Sam had already begun to move—to dodge, to roll, to escape the inevitable arc of that bone blade.
He knew the blade would come. He knew the timing. He had calculated everything down to the millisecond.
But his body was too slow.
He was a genius. A cyber-mech engineer. A master of timing and motion.
But he wasn't a warrior. He wasn't built for raw speed.
His agility couldn't match the velocity of that monstrous swing.
The blade tore through his left arm—from the shoulder down.
Blood exploded outward. A scream—raw and primal—ripped from Sam's lungs.
His body slammed onto the ground. His vision spun.
He had lost an arm.
But he had gained a chance.
Draco reeled backward. Vision clouded. Body heaving. It swung its arms wildly—blinded.
No ears. No nose. No light in its world anymore.
It was now a beast of pure muscle… with no direction.
Sam coughed blood, gripping his torn side. Breathing was fire. But his mind was still awake.
This was it. The best I could do. I never planned to kill it.
Only blind it. Only survive.
"Now… run…" he whispered to himself, trying to stand. "Even if I never get another chance like this to kill him … even if I can't reach its heart… we can live by running."
"Dad, let's go home." I said to dad with a relax expression.
Darian watched his son with a veteran's sharp eye. To a man forged in countless battles, this was no ordinary fight—it was a masterpiece of strategy, timing, and unyielding spirit.
My son... he's more of a force of nature than any monster I've faced.
Sam's back was turned toward Darian. He couldn't see Draco.
Draco had healing powers, so he healed fast.
Then, the Draco lizard, its eyes now dull black, unleashed a furious roar, leaping into the air with the intent to crush Sam beneath its monstrous weight.
"Sam! Move—dodge!" Darian's voice cut through the chaos.
Sam's body reacted on pure instinct, twisting sideways as the lizard crashed down.
The aftershock threw him harshly, pain exploding through his already battered frame. Blood poured freely now, the adrenaline that had once numbed the agony fading rapidly.
KIRA's calm, mechanical voice buzzed softly in his ear:
"Warning: Blood loss critical. Adrenaline levels dropping.
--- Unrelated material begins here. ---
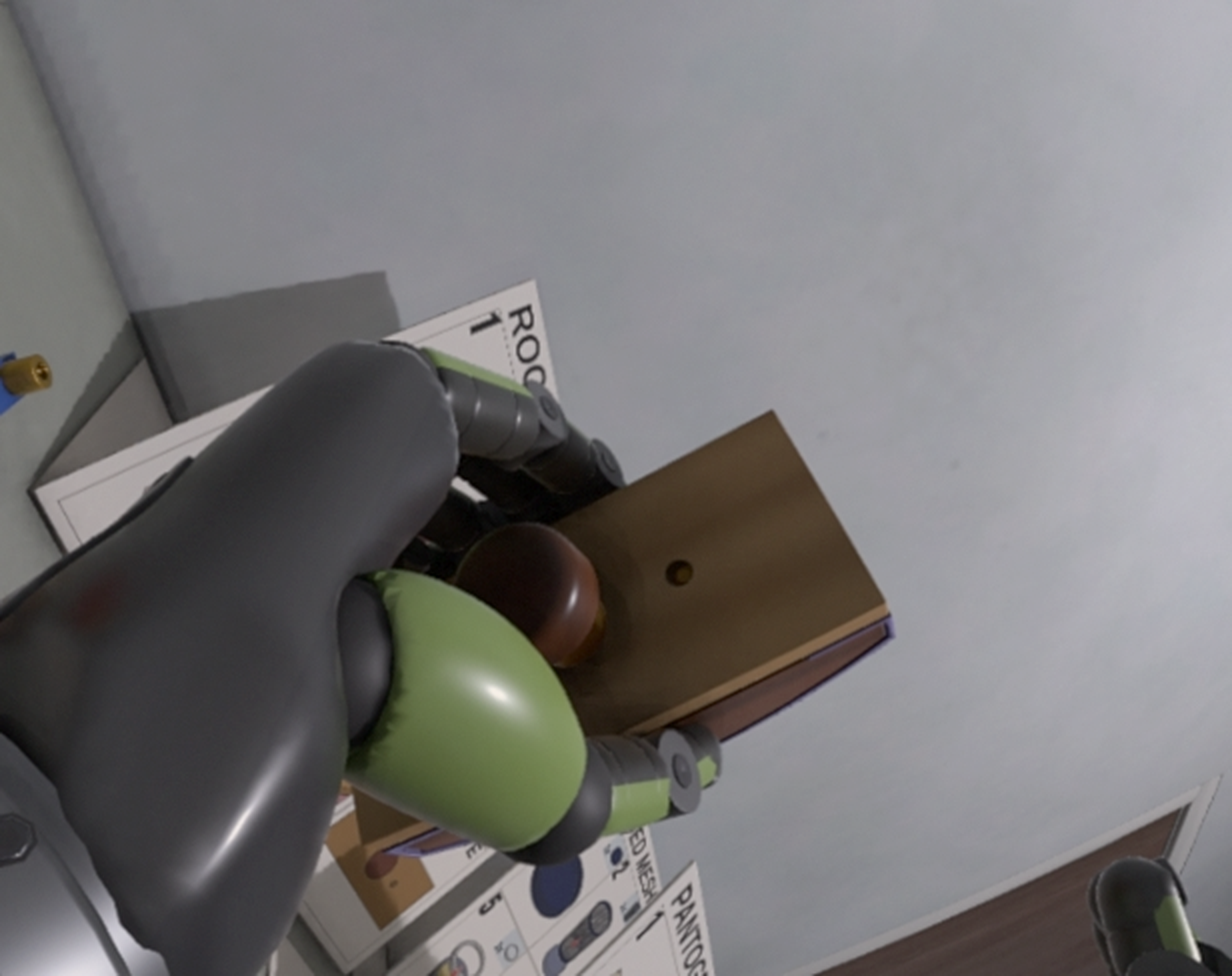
Stabilize or risk syncope."
But before the Draco could strike the killing blow, time seemed to slow—the air thickened, as if the world itself held its breath.
Beneath the distant roar of destruction, an immense force stirred—Mother Earth awakening from a deep slumber.
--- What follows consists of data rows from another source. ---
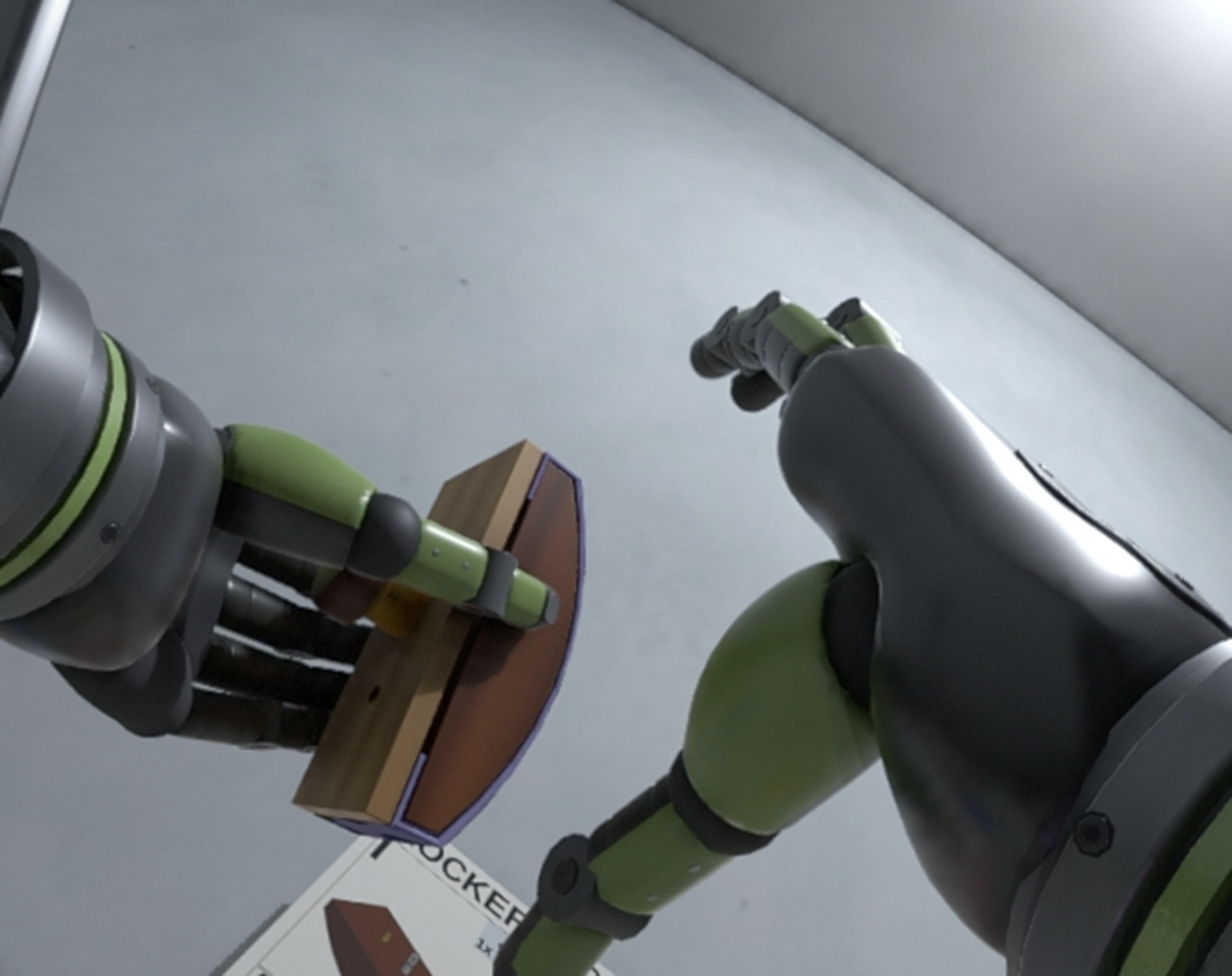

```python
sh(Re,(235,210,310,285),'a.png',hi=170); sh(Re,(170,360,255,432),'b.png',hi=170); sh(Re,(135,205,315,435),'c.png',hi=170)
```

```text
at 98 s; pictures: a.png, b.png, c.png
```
Just a silent surge of power that rippled through the very ground beneath their feet.
The energy radiated outward, vast and ancient, infused with something no human had ever witnessed before: the raw power of nuclear weapons, repurposed by Earth itself as a shield against the tearing rifts from the cosmos.
With a sound like thunder rolling through the skies, the air vibrated.
The massive, invincible Draco lizard suddenly halted mid-air, pinned and crushed by the invisible, unstoppable force of Earth's awakening.
Its strength—once a nightmare made flesh—was rendered powerless.
And then, as if speaking directly into the minds of every living being, a voice echoed inside Sam's head and Darian's alike:
"I am Earth. I slumbered while my children struggled, but the rifts—those tears in the fabric of reality—have awakened me. The energies of nuclear fire, once forged to destroy, are now mine to wield. They scorch the rifts, hold back the alien darkness creeping through space."
"Yet, this is but the beginning. I am not enough. My children, you must grow stronger. Close these rifts. Fight with all your might. I grant you the chance to rise."